In January 2014, convicted rapist and murderer Dennis McGuire was strapped to a gurney in an Ohio prison execution chamber and injected with the sedative midazolam and the opioid hydromorphone.
McGuire's priest, Lawrence Hummer, who witnessed the execution, described what happened next.
"Over those 11 minutes or more, he was fighting for breath, and I could see both of his fists were clenched the entire time. His gasps could be heard through the glass wall that separated us. Toward the end, the gasping faded into small puffs of his mouth. It was much like a fish lying along the shore puffing for that one gasp of air that would allow it to breathe."
McGuire's death took 26 minutes, and protesters believe that the cause of his extended death was the drug that was supposed to ensure the execution was painless: midazolam.
Midazolam slows brain activity, allowing for relaxation and sleep, according to the National Institutes of Health. It is sometimes used as a sedative before anesthetics are administered in operations.
States first started using the drug as part of a cocktail of chemicals for executions after pharmaceuticals companies stopped selling them the anesthetic sodium thiopental. The companies said they didn't want the drug used in executions.

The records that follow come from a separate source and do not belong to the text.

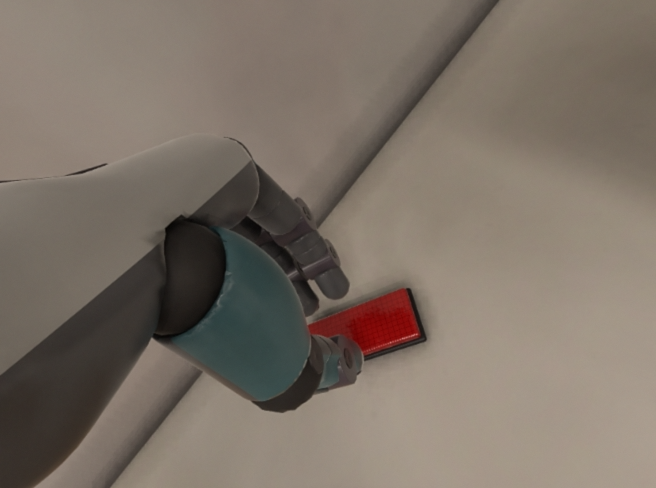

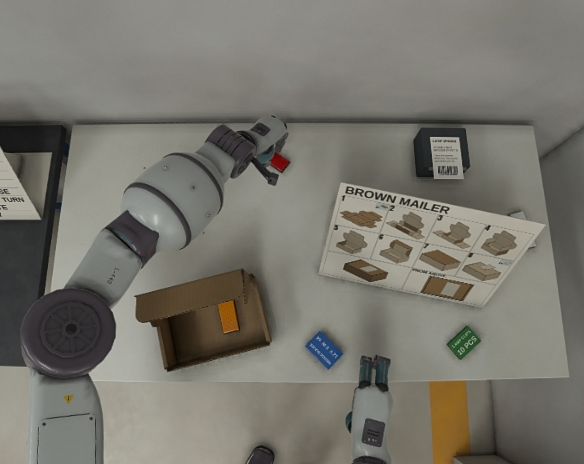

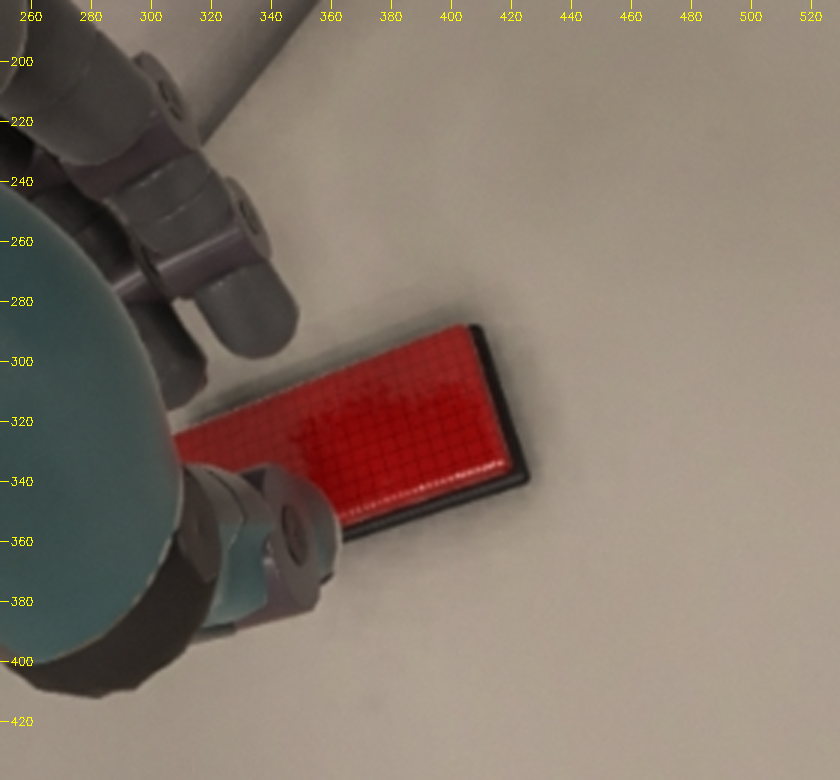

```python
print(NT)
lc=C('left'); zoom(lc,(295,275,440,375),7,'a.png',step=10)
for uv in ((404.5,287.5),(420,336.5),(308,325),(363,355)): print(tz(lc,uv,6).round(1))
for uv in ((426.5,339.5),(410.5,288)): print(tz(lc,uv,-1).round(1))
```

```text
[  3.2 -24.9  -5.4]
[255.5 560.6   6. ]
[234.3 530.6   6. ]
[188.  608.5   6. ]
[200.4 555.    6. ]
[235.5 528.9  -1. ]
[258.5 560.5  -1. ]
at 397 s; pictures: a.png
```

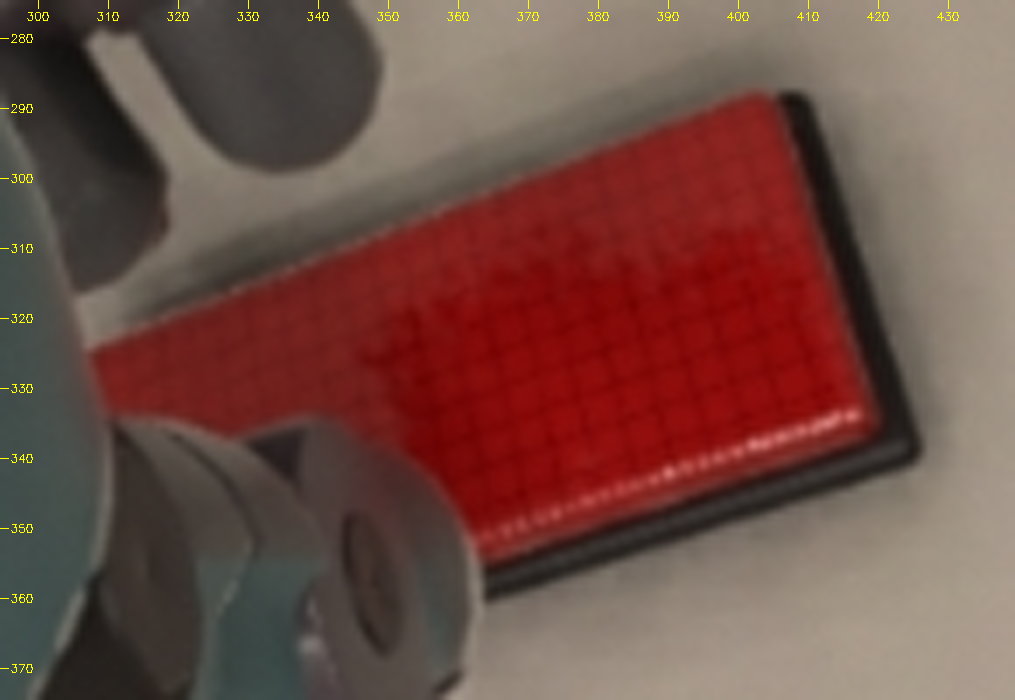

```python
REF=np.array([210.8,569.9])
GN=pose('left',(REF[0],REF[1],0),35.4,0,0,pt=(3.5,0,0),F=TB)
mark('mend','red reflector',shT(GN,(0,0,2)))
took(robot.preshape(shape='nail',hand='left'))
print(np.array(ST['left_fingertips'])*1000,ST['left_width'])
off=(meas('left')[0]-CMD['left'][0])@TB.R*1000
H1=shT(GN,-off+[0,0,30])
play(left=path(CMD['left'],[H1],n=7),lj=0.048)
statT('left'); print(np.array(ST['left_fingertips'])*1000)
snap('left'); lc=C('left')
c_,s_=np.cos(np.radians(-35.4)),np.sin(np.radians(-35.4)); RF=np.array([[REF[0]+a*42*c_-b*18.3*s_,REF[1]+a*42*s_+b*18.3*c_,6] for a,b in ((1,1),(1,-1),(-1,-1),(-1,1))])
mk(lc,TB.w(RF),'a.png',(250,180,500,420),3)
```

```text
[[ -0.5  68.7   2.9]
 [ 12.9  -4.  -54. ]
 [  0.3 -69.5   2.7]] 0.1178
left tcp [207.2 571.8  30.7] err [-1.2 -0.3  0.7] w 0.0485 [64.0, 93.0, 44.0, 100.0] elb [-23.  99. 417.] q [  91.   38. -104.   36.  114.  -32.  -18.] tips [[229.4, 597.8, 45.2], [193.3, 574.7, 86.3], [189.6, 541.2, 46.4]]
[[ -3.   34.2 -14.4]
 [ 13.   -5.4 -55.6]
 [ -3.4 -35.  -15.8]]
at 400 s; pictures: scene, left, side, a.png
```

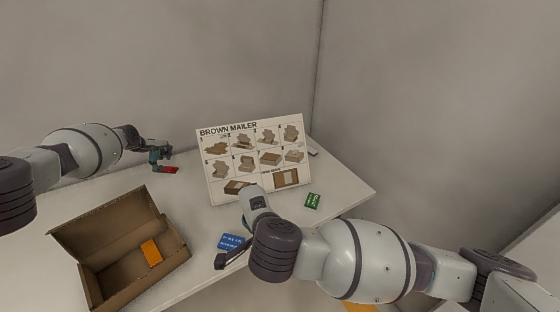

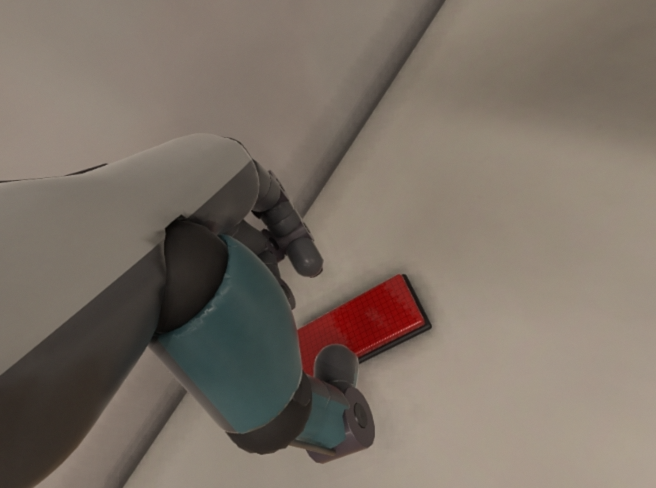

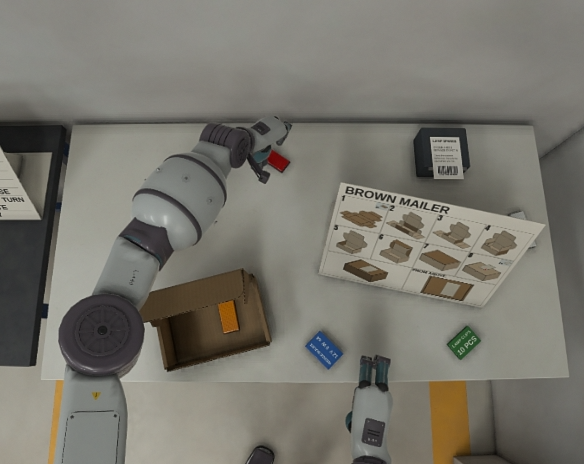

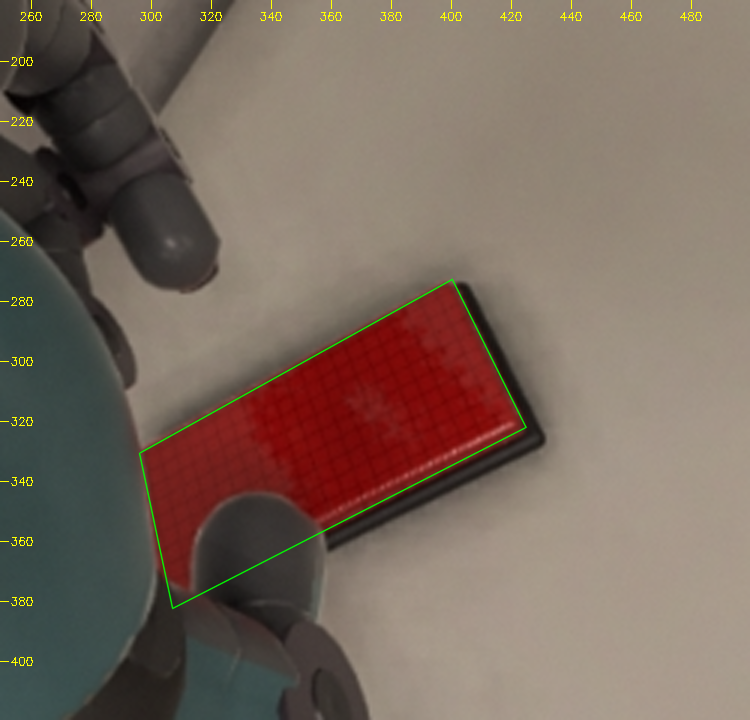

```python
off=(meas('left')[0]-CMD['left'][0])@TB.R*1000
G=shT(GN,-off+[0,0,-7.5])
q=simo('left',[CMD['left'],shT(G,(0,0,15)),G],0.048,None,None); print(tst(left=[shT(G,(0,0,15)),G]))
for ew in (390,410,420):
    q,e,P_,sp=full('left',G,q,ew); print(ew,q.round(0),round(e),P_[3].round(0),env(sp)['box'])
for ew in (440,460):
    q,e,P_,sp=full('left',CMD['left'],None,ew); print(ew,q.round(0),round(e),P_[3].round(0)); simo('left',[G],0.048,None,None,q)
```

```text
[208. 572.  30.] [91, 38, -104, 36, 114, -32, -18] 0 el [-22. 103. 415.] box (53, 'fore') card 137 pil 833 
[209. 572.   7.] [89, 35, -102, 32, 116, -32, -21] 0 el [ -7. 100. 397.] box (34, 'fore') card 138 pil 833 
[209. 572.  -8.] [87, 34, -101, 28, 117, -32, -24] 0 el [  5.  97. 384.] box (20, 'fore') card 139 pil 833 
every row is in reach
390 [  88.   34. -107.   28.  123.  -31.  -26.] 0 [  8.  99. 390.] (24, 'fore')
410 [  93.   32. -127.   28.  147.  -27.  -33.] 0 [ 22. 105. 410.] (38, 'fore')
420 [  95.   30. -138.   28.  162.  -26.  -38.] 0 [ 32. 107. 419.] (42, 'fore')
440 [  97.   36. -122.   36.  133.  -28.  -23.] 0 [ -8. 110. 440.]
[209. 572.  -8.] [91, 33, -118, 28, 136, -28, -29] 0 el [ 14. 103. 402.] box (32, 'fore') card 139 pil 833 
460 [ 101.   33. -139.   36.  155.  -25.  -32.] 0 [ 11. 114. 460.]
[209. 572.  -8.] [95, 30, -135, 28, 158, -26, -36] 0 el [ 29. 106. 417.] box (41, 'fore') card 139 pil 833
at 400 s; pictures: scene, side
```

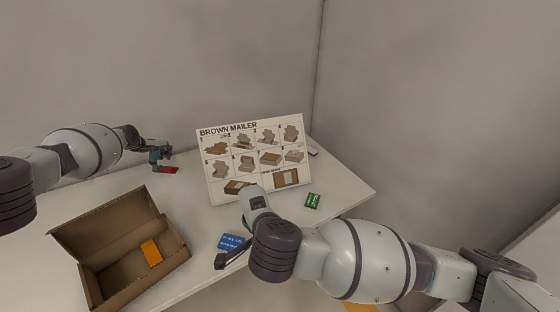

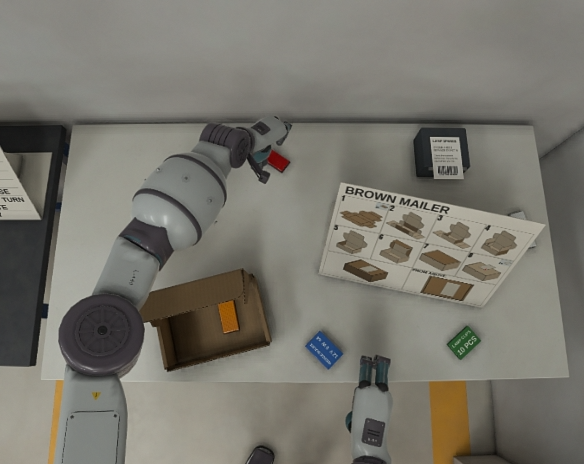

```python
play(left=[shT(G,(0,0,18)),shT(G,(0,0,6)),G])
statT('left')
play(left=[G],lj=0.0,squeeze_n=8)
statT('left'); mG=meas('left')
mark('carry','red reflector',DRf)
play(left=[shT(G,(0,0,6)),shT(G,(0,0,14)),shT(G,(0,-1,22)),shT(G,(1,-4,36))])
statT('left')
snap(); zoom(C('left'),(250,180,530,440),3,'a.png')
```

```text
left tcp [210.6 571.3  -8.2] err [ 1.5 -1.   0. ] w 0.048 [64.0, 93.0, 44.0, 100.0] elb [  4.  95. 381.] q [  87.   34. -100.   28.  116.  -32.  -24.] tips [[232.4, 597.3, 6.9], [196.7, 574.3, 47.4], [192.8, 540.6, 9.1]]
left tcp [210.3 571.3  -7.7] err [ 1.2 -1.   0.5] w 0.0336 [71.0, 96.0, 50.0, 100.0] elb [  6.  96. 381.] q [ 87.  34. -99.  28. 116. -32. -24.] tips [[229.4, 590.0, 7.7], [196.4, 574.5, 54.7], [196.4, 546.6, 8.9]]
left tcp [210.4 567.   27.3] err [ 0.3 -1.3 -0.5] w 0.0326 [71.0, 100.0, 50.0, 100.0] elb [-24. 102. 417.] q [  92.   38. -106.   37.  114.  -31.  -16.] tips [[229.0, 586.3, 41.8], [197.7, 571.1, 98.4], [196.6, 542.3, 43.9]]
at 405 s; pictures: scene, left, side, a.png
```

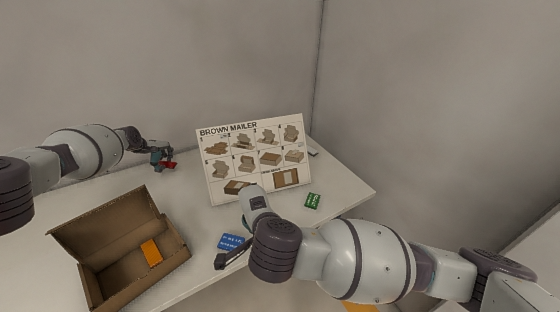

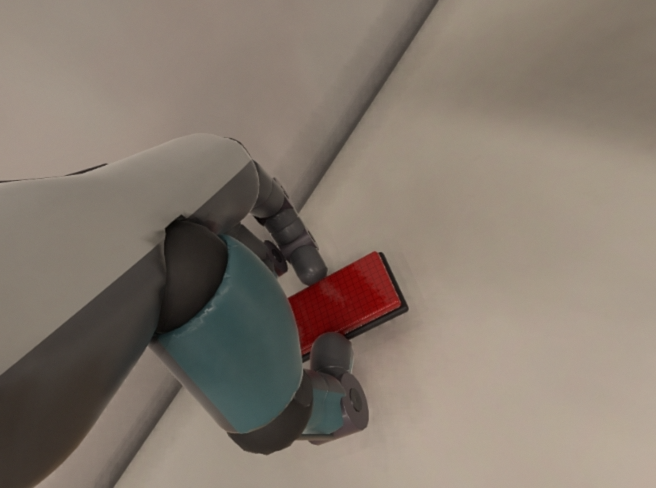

5 U.S. states have used midazolam as part of their chemical cocktails for executions: Florida, Oklahoma, Alabama, Virginia and Arkansas.
McGuire's execution is 1 of a series in which prisoners injected with the drug have appeared to suffer agonizing deaths. In 2014, rapist and murderer Clayton Lockett moaned and writhed after being injected with drugs including midazolam in Oklahoma. His death took 43 minutes.
Prisoners Kenneth Williams, in Arkansas in April, and Joseph Wood, in Arizona in 2014, heaved and struggled for breath after being injected with the drug during their executions, according to the Death Penalty Information Center.
Alabama's use of midazolam in the execution of Ronald Smith in December 2016 was followed by Smith heaving and gasping for breath for nearly 15 minutes.
In February, several death row inmates brought a case before the Supreme Court, challenging the use of the drug for executions.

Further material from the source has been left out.